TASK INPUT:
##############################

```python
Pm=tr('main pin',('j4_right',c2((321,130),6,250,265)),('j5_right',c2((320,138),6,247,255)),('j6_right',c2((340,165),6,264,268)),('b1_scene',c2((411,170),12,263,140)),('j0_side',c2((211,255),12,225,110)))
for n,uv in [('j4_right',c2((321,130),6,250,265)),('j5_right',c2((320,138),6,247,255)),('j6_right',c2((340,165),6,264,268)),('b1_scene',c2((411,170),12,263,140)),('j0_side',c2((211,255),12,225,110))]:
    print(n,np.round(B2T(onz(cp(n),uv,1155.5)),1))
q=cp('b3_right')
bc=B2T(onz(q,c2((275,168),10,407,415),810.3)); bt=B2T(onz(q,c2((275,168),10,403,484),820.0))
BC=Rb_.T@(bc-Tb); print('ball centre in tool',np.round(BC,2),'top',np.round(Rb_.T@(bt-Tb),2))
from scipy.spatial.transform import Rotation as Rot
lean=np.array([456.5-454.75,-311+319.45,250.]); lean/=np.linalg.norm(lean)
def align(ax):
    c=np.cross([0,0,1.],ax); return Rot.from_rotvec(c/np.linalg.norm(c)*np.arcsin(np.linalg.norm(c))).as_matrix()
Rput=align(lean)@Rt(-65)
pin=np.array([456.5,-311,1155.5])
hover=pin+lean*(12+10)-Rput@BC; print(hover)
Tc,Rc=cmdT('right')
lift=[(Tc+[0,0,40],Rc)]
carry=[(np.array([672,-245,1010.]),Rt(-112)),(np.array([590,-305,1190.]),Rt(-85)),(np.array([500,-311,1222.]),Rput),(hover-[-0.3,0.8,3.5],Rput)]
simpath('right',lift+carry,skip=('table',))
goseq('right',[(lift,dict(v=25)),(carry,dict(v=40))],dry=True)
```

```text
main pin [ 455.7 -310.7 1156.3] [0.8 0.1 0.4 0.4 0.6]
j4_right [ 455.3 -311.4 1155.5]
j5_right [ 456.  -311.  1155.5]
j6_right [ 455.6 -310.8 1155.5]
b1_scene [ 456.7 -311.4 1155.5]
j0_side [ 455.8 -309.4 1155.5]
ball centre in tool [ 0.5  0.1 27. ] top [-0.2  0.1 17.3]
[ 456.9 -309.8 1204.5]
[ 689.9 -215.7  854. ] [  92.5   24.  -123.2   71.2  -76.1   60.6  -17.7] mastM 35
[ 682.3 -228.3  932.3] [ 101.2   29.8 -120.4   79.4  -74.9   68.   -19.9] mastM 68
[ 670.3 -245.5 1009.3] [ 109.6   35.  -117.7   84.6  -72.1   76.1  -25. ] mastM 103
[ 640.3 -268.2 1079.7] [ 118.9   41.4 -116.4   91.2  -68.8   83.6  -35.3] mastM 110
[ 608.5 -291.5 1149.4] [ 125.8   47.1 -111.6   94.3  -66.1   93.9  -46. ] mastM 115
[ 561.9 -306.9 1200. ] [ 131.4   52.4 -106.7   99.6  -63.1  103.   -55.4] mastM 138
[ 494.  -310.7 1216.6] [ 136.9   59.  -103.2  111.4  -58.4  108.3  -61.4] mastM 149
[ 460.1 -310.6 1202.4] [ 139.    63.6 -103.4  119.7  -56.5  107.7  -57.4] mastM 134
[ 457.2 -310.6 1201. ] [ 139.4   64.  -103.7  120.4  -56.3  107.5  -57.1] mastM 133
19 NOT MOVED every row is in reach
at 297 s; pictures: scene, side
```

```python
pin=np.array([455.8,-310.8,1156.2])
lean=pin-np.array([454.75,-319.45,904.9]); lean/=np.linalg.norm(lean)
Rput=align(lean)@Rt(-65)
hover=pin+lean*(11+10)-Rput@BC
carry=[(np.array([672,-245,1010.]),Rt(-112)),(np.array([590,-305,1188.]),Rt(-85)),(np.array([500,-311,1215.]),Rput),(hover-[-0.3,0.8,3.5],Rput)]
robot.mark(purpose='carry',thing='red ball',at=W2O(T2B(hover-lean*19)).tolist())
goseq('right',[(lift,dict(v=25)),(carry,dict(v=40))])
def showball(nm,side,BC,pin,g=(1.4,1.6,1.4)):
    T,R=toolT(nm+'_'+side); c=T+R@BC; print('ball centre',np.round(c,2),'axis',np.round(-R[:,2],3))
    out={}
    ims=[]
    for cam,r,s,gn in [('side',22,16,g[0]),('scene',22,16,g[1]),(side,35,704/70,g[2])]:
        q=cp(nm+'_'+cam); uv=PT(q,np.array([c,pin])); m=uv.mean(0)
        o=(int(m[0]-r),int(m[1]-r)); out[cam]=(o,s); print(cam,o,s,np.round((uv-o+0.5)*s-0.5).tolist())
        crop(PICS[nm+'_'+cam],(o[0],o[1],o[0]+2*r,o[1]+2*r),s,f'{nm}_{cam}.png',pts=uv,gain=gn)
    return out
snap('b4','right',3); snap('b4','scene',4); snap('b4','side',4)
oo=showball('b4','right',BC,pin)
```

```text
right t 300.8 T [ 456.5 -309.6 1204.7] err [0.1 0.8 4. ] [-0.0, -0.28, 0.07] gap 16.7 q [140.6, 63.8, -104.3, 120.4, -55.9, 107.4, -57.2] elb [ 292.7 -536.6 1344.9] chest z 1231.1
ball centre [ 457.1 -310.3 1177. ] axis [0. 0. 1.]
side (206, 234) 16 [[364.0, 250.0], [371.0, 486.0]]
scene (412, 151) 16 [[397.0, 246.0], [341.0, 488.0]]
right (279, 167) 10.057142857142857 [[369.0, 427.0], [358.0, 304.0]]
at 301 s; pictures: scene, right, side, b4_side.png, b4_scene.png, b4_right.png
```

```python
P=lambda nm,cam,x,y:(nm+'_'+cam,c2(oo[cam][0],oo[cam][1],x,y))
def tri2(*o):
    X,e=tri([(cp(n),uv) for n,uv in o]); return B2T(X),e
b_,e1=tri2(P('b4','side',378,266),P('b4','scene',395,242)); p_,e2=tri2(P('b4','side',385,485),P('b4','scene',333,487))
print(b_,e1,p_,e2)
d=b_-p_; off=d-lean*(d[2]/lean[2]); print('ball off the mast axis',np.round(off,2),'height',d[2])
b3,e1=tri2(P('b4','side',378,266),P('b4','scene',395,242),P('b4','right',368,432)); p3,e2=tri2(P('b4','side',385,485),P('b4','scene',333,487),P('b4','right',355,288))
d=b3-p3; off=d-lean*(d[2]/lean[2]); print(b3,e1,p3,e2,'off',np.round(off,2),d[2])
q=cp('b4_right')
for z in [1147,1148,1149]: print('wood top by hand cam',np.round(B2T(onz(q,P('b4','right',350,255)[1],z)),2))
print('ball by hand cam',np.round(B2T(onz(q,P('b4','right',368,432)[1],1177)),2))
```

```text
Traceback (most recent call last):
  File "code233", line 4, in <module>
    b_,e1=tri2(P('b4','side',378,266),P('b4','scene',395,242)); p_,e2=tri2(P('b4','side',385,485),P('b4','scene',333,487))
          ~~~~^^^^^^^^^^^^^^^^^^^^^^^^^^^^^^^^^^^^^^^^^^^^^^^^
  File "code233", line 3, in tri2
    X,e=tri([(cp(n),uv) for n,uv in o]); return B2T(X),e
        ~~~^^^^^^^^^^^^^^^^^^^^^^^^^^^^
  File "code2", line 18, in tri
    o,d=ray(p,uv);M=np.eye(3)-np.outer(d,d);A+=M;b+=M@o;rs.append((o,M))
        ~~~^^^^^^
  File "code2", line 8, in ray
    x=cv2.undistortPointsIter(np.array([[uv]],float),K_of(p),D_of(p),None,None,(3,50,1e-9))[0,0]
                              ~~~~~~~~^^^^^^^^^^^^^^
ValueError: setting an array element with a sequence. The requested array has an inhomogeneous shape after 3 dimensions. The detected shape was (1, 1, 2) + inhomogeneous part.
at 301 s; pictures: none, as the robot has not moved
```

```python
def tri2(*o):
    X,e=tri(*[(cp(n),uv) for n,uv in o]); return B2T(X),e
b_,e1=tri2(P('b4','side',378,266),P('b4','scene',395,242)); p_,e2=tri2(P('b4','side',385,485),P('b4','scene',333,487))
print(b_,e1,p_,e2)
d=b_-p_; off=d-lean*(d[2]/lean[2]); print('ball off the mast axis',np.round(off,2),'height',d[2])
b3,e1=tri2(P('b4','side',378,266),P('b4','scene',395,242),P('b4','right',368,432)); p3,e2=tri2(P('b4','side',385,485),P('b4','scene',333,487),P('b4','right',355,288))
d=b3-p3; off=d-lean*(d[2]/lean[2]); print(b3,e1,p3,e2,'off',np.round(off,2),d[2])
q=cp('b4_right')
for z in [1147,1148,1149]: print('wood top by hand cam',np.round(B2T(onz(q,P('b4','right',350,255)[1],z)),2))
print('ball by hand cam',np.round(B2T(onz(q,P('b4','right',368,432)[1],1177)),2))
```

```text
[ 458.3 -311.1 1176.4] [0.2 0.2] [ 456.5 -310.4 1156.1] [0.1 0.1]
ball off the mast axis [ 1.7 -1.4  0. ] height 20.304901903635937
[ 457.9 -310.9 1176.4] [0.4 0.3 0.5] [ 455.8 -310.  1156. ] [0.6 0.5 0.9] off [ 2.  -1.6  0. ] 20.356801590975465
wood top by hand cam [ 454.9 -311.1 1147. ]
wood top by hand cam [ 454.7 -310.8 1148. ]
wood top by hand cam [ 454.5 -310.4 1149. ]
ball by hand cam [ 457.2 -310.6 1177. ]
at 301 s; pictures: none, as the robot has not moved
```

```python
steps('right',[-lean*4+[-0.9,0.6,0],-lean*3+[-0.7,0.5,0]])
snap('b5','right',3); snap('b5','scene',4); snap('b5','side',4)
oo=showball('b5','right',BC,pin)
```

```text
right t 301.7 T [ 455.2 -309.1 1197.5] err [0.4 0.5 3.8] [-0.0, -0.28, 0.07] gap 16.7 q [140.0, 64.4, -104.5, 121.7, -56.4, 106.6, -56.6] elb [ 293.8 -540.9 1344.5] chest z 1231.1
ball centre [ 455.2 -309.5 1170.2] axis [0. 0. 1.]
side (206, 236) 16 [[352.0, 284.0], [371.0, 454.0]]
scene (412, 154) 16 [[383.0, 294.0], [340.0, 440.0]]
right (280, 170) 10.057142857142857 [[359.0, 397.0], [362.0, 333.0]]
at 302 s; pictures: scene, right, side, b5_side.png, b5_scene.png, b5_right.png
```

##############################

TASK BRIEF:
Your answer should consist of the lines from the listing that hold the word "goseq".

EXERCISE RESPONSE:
goseq('right',[(lift,dict(v=25)),(carry,dict(v=40))],dry=True)
goseq('right',[(lift,dict(v=25)),(carry,dict(v=40))])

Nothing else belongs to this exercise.